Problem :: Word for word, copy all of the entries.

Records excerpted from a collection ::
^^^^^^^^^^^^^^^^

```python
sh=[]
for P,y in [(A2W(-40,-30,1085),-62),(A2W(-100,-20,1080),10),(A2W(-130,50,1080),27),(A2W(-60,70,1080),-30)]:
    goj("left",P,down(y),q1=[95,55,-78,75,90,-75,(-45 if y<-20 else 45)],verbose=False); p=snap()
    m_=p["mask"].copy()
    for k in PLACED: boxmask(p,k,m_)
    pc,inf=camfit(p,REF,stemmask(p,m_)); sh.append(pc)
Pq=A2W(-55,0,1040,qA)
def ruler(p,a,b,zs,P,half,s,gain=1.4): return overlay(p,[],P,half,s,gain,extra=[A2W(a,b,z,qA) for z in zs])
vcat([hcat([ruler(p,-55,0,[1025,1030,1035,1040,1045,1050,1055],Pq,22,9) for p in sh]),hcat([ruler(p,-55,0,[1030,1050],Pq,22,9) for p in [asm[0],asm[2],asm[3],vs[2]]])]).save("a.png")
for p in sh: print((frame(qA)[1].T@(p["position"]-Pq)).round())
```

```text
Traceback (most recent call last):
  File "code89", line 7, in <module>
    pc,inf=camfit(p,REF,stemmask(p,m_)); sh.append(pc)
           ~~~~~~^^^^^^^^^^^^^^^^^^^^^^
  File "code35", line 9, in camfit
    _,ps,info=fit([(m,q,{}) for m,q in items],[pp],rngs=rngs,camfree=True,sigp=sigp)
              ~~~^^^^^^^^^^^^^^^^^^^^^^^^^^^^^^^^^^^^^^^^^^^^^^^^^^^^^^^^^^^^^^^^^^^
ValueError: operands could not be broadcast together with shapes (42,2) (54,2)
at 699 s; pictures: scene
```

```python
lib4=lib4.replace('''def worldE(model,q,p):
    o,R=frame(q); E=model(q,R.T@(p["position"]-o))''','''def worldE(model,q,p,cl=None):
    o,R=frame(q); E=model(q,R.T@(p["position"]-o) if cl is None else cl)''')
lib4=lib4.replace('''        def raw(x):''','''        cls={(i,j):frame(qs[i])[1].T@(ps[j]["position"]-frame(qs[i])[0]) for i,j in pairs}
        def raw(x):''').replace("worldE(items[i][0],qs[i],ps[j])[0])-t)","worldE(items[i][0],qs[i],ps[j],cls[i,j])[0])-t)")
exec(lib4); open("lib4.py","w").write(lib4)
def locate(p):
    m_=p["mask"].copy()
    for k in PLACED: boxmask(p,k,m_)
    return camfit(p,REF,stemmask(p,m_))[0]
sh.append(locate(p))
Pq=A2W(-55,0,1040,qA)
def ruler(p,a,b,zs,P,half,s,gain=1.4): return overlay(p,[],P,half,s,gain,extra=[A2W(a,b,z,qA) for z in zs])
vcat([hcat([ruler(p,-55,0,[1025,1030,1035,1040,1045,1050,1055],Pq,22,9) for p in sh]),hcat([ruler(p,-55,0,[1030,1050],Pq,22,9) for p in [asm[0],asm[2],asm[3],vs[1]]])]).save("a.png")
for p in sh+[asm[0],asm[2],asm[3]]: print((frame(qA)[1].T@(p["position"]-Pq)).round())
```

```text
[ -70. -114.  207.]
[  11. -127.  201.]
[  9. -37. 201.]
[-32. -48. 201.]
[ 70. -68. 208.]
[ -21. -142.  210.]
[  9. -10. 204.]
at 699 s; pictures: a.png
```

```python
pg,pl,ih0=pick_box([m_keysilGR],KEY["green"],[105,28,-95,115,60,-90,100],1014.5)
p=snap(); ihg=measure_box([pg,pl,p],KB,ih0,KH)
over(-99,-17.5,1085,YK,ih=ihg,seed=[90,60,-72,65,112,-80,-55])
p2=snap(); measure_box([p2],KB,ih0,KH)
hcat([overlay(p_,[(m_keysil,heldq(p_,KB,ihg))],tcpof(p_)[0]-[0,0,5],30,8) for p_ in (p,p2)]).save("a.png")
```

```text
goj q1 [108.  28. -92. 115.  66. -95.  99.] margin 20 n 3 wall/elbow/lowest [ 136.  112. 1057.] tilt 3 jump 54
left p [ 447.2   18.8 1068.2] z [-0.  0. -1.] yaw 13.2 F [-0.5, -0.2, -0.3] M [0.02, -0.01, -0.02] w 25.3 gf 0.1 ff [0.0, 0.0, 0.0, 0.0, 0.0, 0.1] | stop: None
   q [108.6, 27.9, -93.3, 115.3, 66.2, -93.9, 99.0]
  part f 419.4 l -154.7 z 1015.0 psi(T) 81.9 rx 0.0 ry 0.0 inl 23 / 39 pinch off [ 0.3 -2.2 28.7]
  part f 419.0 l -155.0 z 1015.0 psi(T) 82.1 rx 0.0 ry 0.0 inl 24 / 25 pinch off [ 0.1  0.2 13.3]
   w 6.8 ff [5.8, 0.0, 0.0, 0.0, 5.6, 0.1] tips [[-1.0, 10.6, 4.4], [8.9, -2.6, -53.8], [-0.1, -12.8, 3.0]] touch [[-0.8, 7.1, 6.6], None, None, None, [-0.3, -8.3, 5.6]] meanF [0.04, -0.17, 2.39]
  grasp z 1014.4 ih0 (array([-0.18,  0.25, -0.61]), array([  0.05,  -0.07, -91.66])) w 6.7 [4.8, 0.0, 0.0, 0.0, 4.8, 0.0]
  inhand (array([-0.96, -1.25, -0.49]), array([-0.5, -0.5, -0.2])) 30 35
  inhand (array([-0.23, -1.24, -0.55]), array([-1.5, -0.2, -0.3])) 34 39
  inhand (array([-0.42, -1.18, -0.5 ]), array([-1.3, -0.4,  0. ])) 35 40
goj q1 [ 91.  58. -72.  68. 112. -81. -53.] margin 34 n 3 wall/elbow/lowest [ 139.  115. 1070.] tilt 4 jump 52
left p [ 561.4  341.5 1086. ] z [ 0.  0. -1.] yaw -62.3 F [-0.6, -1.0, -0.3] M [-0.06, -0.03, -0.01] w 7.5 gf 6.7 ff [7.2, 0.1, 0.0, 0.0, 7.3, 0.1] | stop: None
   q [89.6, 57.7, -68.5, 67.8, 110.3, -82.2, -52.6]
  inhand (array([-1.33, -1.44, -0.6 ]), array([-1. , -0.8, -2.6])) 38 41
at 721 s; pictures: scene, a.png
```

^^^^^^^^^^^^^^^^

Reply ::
```python
sh=[]
for P,y in [(A2W(-40,-30,1085),-62),(A2W(-100,-20,1080),10),(A2W(-130,50,1080),27),(A2W(-60,70,1080),-30)]:
    goj("left",P,down(y),q1=[95,55,-78,75,90,-75,(-45 if y<-20 else 45)],verbose=False); p=snap()
    m_=p["mask"].copy()
    for k in PLACED: boxmask(p,k,m_)
    pc,inf=camfit(p,REF,stemmask(p,m_)); sh.append(pc)
Pq=A2W(-55,0,1040,qA)
def ruler(p,a,b,zs,P,half,s,gain=1.4): return overlay(p,[],P,half,s,gain,extra=[A2W(a,b,z,qA) for z in zs])
vcat([hcat([ruler(p,-55,0,[1025,1030,1035,1040,1045,1050,1055],Pq,22,9) for p in sh]),hcat([ruler(p,-55,0,[1030,1050],Pq,22,9) for p in [asm[0],asm[2],asm[3],vs[2]]])]).save("a.png")
for p in sh: print((frame(qA)[1].T@(p["position"]-Pq)).round())
```

```text
Traceback (most recent call last):
  File "code89", line 7, in <module>
    pc,inf=camfit(p,REF,stemmask(p,m_)); sh.append(pc)
           ~~~~~~^^^^^^^^^^^^^^^^^^^^^^
  File "code35", line 9, in camfit
    _,ps,info=fit([(m,q,{}) for m,q in items],[pp],rngs=rngs,camfree=True,sigp=sigp)
              ~~~^^^^^^^^^^^^^^^^^^^^^^^^^^^^^^^^^^^^^^^^^^^^^^^^^^^^^^^^^^^^^^^^^^^
ValueError: operands could not be broadcast together with shapes (42,2) (54,2)
at 699 s; pictures: scene
```

```python
lib4=lib4.replace('''def worldE(model,q,p):
    o,R=frame(q); E=model(q,R.T@(p["position"]-o))''','''def worldE(model,q,p,cl=None):
    o,R=frame(q); E=model(q,R.T@(p["position"]-o) if cl is None else cl)''')
lib4=lib4.replace('''        def raw(x):''','''        cls={(i,j):frame(qs[i])[1].T@(ps[j]["position"]-frame(qs[i])[0]) for i,j in pairs}
        def raw(x):''').replace("worldE(items[i][0],qs[i],ps[j])[0])-t)","worldE(items[i][0],qs[i],ps[j],cls[i,j])[0])-t)")
exec(lib4); open("lib4.py","w").write(lib4)
def locate(p):
    m_=p["mask"].copy()
    for k in PLACED: boxmask(p,k,m_)
    return camfit(p,REF,stemmask(p,m_))[0]
sh.append(locate(p))
Pq=A2W(-55,0,1040,qA)
def ruler(p,a,b,zs,P,half,s,gain=1.4): return overlay(p,[],P,half,s,gain,extra=[A2W(a,b,z,qA) for z in zs])
vcat([hcat([ruler(p,-55,0,[1025,1030,1035,1040,1045,1050,1055],Pq,22,9) for p in sh]),hcat([ruler(p,-55,0,[1030,1050],Pq,22,9) for p in [asm[0],asm[2],asm[3],vs[1]]])]).save("a.png")
for p in sh+[asm[0],asm[2],asm[3]]: print((frame(qA)[1].T@(p["position"]-Pq)).round())
```

```text
[ -70. -114.  207.]
[  11. -127.  201.]
[  9. -37. 201.]
[-32. -48. 201.]
[ 70. -68. 208.]
[ -21. -142.  210.]
[  9. -10. 204.]
at 699 s; pictures: a.png
```

```python
pg,pl,ih0=pick_box([m_keysilGR],KEY["green"],[105,28,-95,115,60,-90,100],1014.5)
p=snap(); ihg=measure_box([pg,pl,p],KB,ih0,KH)
over(-99,-17.5,1085,YK,ih=ihg,seed=[90,60,-72,65,112,-80,-55])
p2=snap(); measure_box([p2],KB,ih0,KH)
hcat([overlay(p_,[(m_keysil,heldq(p_,KB,ihg))],tcpof(p_)[0]-[0,0,5],30,8) for p_ in (p,p2)]).save("a.png")
```

```text
goj q1 [108.  28. -92. 115.  66. -95.  99.] margin 20 n 3 wall/elbow/lowest [ 136.  112. 1057.] tilt 3 jump 54
left p [ 447.2   18.8 1068.2] z [-0.  0. -1.] yaw 13.2 F [-0.5, -0.2, -0.3] M [0.02, -0.01, -0.02] w 25.3 gf 0.1 ff [0.0, 0.0, 0.0, 0.0, 0.0, 0.1] | stop: None
   q [108.6, 27.9, -93.3, 115.3, 66.2, -93.9, 99.0]
  part f 419.4 l -154.7 z 1015.0 psi(T) 81.9 rx 0.0 ry 0.0 inl 23 / 39 pinch off [ 0.3 -2.2 28.7]
  part f 419.0 l -155.0 z 1015.0 psi(T) 82.1 rx 0.0 ry 0.0 inl 24 / 25 pinch off [ 0.1  0.2 13.3]
   w 6.8 ff [5.8, 0.0, 0.0, 0.0, 5.6, 0.1] tips [[-1.0, 10.6, 4.4], [8.9, -2.6, -53.8], [-0.1, -12.8, 3.0]] touch [[-0.8, 7.1, 6.6], None, None, None, [-0.3, -8.3, 5.6]] meanF [0.04, -0.17, 2.39]
  grasp z 1014.4 ih0 (array([-0.18,  0.25, -0.61]), array([  0.05,  -0.07, -91.66])) w 6.7 [4.8, 0.0, 0.0, 0.0, 4.8, 0.0]
  inhand (array([-0.96, -1.25, -0.49]), array([-0.5, -0.5, -0.2])) 30 35
  inhand (array([-0.23, -1.24, -0.55]), array([-1.5, -0.2, -0.3])) 34 39
  inhand (array([-0.42, -1.18, -0.5 ]), array([-1.3, -0.4,  0. ])) 35 40
goj q1 [ 91.  58. -72.  68. 112. -81. -53.] margin 34 n 3 wall/elbow/lowest [ 139.  115. 1070.] tilt 4 jump 52
left p [ 561.4  341.5 1086. ] z [ 0.  0. -1.] yaw -62.3 F [-0.6, -1.0, -0.3] M [-0.06, -0.03, -0.01] w 7.5 gf 6.7 ff [7.2, 0.1, 0.0, 0.0, 7.3, 0.1] | stop: None
   q [89.6, 57.7, -68.5, 67.8, 110.3, -82.2, -52.6]
  inhand (array([-1.33, -1.44, -0.6 ]), array([-1. , -0.8, -2.6])) 38 41
at 721 s; pictures: scene, a.png
```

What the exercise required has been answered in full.